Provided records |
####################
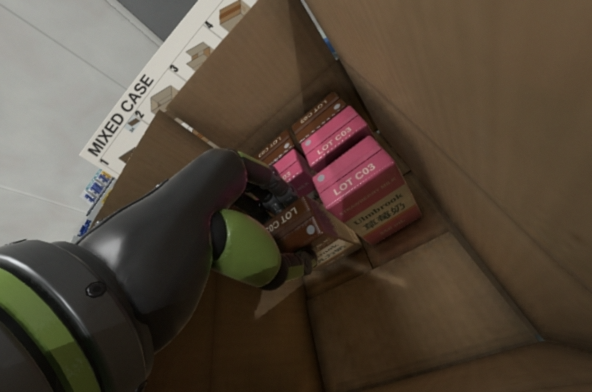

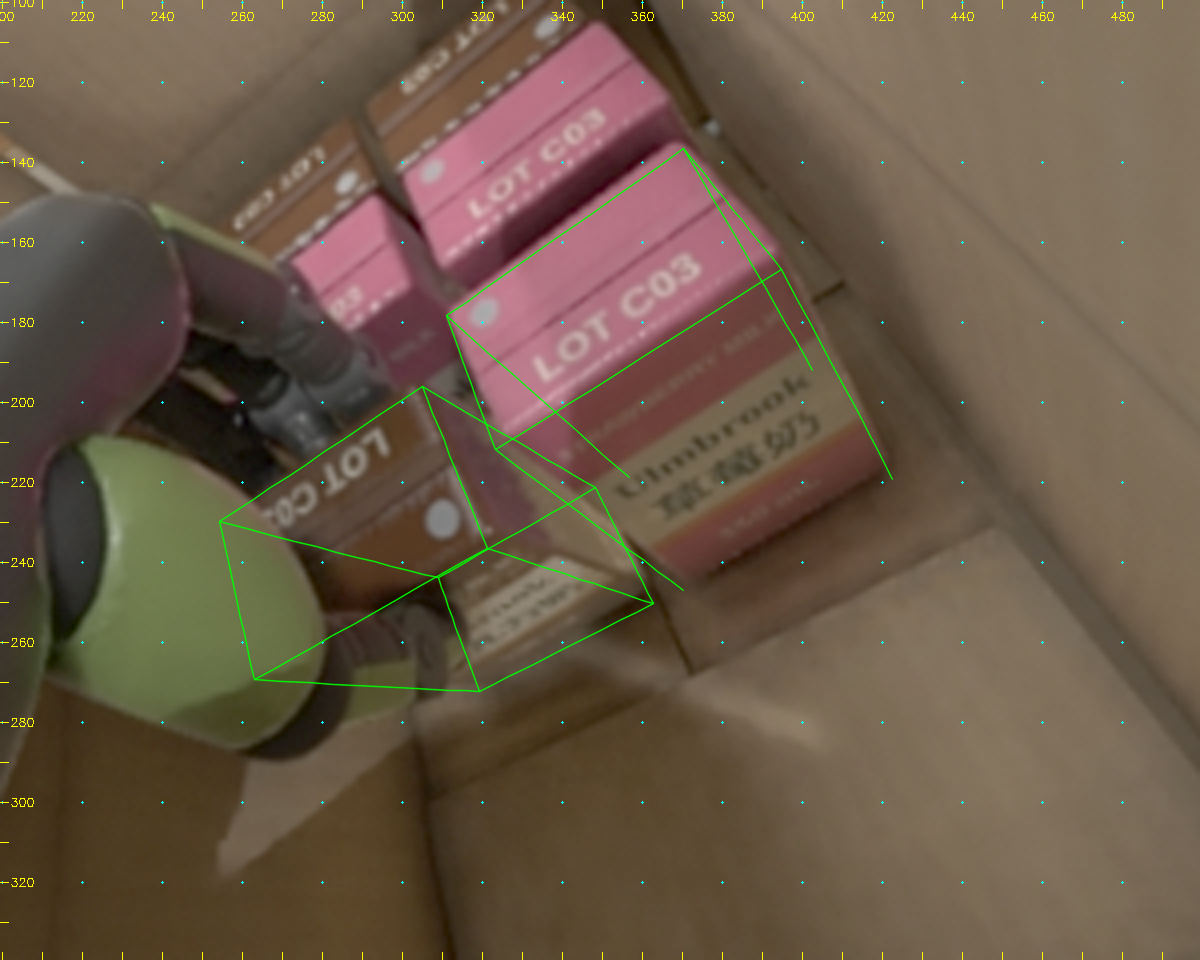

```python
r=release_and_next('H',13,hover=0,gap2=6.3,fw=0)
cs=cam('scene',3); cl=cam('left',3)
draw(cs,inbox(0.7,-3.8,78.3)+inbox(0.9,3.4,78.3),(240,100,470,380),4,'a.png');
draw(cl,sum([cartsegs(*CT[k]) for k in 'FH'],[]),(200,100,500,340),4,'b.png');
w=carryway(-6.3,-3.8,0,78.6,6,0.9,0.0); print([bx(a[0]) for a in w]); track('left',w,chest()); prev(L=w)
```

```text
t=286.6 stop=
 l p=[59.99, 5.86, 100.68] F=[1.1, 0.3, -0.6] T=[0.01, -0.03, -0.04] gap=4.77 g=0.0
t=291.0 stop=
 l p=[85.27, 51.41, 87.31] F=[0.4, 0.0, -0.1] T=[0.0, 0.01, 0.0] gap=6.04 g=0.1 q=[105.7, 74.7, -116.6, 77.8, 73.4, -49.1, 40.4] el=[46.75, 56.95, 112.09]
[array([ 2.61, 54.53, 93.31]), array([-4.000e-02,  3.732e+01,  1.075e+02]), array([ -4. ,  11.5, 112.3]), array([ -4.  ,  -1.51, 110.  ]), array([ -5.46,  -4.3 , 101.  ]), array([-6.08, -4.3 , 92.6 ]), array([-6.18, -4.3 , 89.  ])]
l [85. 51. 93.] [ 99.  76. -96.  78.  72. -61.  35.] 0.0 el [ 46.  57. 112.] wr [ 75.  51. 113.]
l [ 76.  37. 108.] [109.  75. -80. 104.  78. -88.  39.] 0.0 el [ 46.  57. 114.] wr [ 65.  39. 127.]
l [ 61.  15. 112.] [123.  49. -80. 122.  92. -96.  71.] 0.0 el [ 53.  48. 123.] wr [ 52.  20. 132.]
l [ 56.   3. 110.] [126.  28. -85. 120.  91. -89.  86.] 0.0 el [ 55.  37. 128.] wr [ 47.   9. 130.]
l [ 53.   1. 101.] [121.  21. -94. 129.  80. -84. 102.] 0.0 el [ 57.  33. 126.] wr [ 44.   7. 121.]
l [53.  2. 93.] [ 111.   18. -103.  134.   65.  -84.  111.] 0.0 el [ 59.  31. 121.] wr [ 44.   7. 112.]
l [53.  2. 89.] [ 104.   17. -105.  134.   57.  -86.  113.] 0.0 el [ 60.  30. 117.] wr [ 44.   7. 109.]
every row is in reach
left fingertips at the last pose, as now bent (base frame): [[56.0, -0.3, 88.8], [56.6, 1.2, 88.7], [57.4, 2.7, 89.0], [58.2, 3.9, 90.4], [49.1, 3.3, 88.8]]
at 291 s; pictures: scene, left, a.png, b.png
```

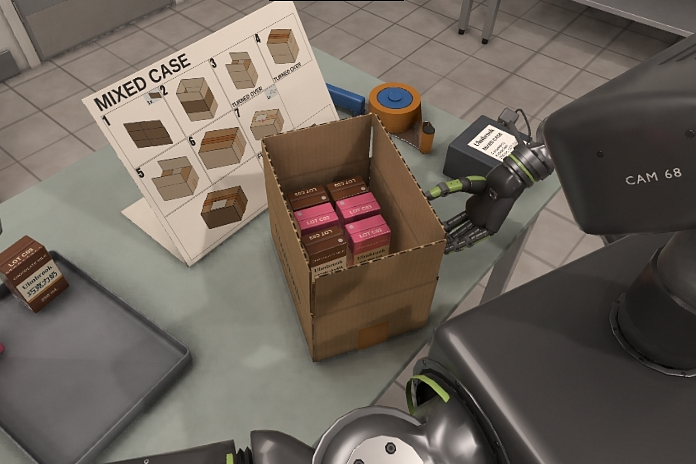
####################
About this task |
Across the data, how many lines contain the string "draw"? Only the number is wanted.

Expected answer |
2